Eastern, carrying as its primary payload the Kuanfu-1 remote sensing
satellite, part of a constellation called Jilin-1. The rocket carried
several other satellites, including two imaging satellites for
Argentine company Satellogic. (1/15)
Pentagon: Space Force
Creation Won't Slow Ongoing Space Acquisitions (Source:
Space News)
A Pentagon official said Tuesday the creation of the U.S. Space Force
should not slow down space-related acquisitions. Ellen Lord,
undersecretary of defense for acquisition and sustainment, said that
while it may take some time to create the new service's acquisition
bureaucracy, she did not expect major programs to slow down as a result
of those changes.
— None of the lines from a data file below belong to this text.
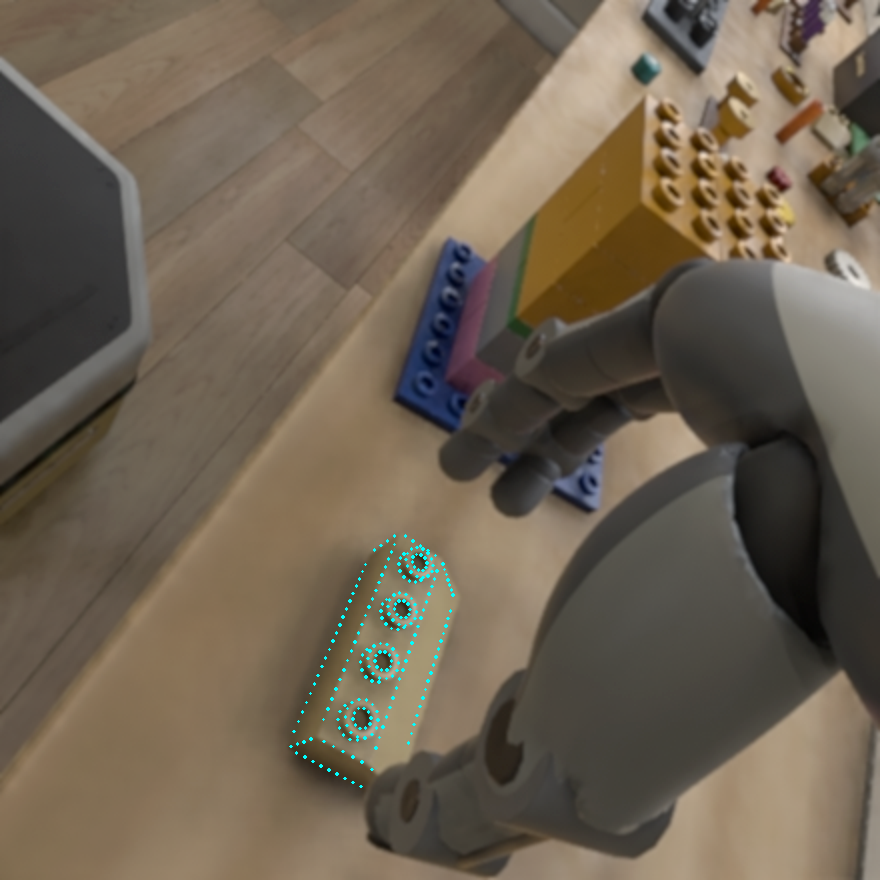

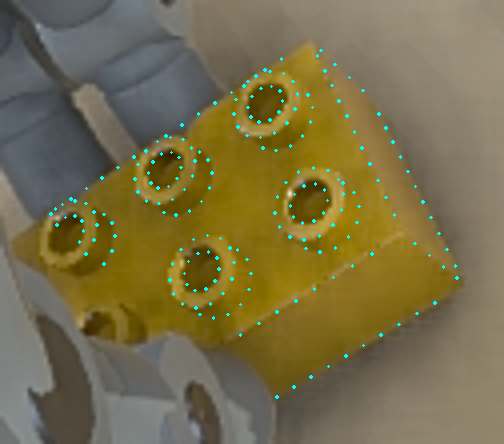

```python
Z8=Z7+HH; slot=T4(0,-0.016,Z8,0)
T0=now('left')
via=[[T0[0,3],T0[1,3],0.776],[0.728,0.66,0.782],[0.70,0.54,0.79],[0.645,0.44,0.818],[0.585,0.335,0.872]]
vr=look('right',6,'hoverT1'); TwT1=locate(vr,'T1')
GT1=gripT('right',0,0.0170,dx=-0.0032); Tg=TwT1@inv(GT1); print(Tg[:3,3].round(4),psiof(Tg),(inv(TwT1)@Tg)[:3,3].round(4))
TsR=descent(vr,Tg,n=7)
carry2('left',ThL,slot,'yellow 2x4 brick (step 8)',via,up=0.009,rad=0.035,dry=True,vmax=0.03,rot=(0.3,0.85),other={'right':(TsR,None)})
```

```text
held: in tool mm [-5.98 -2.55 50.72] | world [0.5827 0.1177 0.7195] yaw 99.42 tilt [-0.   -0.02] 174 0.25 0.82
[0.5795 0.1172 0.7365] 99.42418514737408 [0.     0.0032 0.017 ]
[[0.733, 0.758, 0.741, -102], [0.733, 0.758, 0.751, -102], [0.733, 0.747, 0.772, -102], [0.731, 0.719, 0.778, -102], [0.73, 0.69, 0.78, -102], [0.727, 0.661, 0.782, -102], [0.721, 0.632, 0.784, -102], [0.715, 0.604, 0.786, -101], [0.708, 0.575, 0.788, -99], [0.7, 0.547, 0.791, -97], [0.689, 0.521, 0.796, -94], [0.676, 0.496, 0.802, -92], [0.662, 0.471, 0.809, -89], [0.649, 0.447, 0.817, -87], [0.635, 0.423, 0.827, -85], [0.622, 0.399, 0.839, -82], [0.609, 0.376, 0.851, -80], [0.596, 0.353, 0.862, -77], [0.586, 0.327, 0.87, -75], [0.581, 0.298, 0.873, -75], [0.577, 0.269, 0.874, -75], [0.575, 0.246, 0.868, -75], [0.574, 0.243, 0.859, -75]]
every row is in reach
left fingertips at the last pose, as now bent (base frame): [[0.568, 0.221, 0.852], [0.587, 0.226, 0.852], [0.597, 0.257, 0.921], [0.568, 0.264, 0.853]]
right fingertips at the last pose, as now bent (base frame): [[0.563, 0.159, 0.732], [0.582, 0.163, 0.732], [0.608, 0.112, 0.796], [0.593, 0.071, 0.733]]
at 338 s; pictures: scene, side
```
The defense authorization bill enacted last month
calls for a breakup the office of the assistant secretary of the Air
Force for acquisition and for the transfer of space programs to a new
organization led by a principal assistant to the secretary of the Air
Force for space acquisition and integration. (1/15)
Length of Satellite
De-Orbit Rule Debated (Source: Space News)
The current 25-year rule for deorbiting satellites is still useful
provided operators are willing to comply with it. Many in the space
industry have called for reducing that guideline to as little as 5-10
years because of the growing number of satellites in low Earth orbit.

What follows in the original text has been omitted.